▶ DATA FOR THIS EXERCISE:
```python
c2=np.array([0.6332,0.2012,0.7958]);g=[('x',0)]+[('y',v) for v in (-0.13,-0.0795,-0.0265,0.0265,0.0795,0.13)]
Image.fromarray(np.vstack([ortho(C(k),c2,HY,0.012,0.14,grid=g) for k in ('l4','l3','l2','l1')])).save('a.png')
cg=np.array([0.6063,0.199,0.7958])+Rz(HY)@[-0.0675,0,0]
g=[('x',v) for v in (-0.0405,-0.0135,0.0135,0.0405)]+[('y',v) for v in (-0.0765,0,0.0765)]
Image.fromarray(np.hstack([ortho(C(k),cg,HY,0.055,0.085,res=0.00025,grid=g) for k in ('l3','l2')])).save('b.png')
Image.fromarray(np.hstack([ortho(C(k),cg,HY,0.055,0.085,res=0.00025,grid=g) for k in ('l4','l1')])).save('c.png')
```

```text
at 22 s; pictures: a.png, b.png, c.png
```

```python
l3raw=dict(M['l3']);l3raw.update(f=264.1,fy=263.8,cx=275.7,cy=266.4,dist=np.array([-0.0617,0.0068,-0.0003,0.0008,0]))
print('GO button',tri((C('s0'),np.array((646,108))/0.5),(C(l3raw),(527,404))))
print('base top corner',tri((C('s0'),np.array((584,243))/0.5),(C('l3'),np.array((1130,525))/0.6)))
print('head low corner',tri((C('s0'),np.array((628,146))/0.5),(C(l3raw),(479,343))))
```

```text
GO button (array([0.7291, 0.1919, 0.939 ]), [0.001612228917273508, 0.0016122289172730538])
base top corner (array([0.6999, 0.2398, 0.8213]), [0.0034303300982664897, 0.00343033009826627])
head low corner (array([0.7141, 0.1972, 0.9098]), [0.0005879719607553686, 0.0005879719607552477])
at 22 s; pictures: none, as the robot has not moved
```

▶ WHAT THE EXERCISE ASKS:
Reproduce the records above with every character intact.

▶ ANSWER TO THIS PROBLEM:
```python
c2=np.array([0.6332,0.2012,0.7958]);g=[('x',0)]+[('y',v) for v in (-0.13,-0.0795,-0.0265,0.0265,0.0795,0.13)]
Image.fromarray(np.vstack([ortho(C(k),c2,HY,0.012,0.14,grid=g) for k in ('l4','l3','l2','l1')])).save('a.png')
cg=np.array([0.6063,0.199,0.7958])+Rz(HY)@[-0.0675,0,0]
g=[('x',v) for v in (-0.0405,-0.0135,0.0135,0.0405)]+[('y',v) for v in (-0.0765,0,0.0765)]
Image.fromarray(np.hstack([ortho(C(k),cg,HY,0.055,0.085,res=0.00025,grid=g) for k in ('l3','l2')])).save('b.png')
Image.fromarray(np.hstack([ortho(C(k),cg,HY,0.055,0.085,res=0.00025,grid=g) for k in ('l4','l1')])).save('c.png')
```

```text
at 22 s; pictures: a.png, b.png, c.png
```

```python
l3raw=dict(M['l3']);l3raw.update(f=264.1,fy=263.8,cx=275.7,cy=266.4,dist=np.array([-0.0617,0.0068,-0.0003,0.0008,0]))
print('GO button',tri((C('s0'),np.array((646,108))/0.5),(C(l3raw),(527,404))))
print('base top corner',tri((C('s0'),np.array((584,243))/0.5),(C('l3'),np.array((1130,525))/0.6)))
print('head low corner',tri((C('s0'),np.array((628,146))/0.5),(C(l3raw),(479,343))))
```

```text
GO button (array([0.7291, 0.1919, 0.939 ]), [0.001612228917273508, 0.0016122289172730538])
base top corner (array([0.6999, 0.2398, 0.8213]), [0.0034303300982664897, 0.00343033009826627])
head low corner (array([0.7141, 0.1972, 0.9098]), [0.0005879719607553686, 0.0005879719607552477])
at 22 s; pictures: none, as the robot has not moved
```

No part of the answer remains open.